The Hyde Amendment, a sexist and unfair provision, already prohibits any federal funding from being used for abortions. The new regulations, designed specifically to remove funding from Planned Parenthood, would make it impossible for low-income patients to receive birth control, cervical and breast cancer screenings, STD testing or treatment, pelvic exams or sex education from any organization that provides abortions or even tells their patients where they can get one. It prevents groups that provide abortions from using this federal money to provide any reproductive health services at all.[...]
Most people who use the funds are women who do not have medical insurance through an employer and are ineligible for Medicaid; their incomes are too high to qualify for free care, but too low for them to afford insurance out of pocket. The funds disproportionately help people of color: 21% of Title X patients are black, and 30% identify as Latino.

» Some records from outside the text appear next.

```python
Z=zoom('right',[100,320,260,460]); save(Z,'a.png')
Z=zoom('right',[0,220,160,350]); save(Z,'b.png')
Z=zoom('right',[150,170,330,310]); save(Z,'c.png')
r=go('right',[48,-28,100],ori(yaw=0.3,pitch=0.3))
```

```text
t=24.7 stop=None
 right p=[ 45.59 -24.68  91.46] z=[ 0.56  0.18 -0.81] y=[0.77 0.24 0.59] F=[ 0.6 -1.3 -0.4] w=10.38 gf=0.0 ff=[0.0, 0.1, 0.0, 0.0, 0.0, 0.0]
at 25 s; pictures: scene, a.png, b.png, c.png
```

Joshua Holland at The Nation writes—Why Democrats Should Ignore the Chatter About Moving ‘Too Far Left’ and Go Big. Backlash is inevitable. So Democrats should be bold.:
The 2018 midterms brought an infusion of fresh blood, new ideas, and youthful energy into the Democratic caucus on Capitol Hill, and a number of lawmakers—notably those with presidential aspirations—are pushing ambitious, unapologetically progressive proposals to solve some very serious problems. The most prominent may be Representative Alexandria Ocasio-Cortez’s Green New Deal, but there several others: Senator Bernie Sanders’s proposal to significantly expand the inheritance tax; Senator Elizabeth Warren’s wealth tax and universal-childcare plan; Senator Kirsten Gillibrand’s bid to put predatory lenders out of business by empowering the Post Office to serve as a community bank; Senator Cory Booker’s proposal to use “baby bonds” to close the racial wealth gap and, of course, various versions of Medicare for All. And in the House, Democrats are championing a comprehensive proposal to advance key voting rights and curb the influence of deep-pocketed donors.
While it’s an exciting moment for progressives who have long urged Democrats to embrace these kinds of bold policy ideas, it’s also unleashed a predictable flood of hand-wringing from pundits, conservatives, and more moderate Democrats about whether the Dems are moving “too far to the left.” [...]

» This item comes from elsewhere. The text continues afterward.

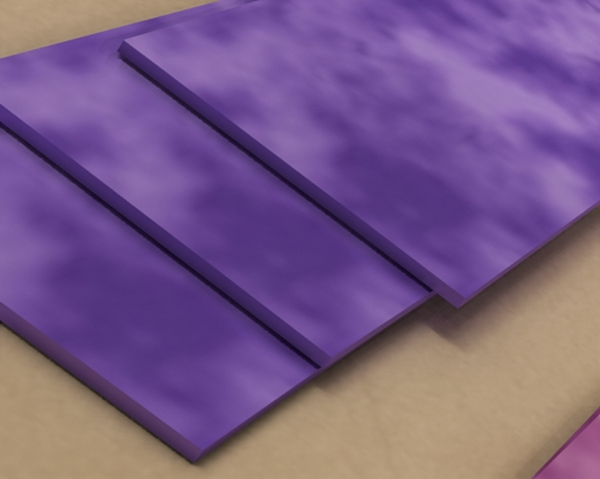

Political scientists Christopher Achens and Larry Bartels have argued convincingly that most voters just don’t have a solid grasp of public policy and take their cues from politicians they admire and other influential voices. So there is a danger that the media’s relentless drumbeat about these proposals supposedly being outside the mainstream could convince voters that the criticism has merit.
That’s why we shouldn’t just ignore all the hand-wringing about Dems’ going too far. We need to push back against it aggressively before it becomes a self-fulfilling prophecy.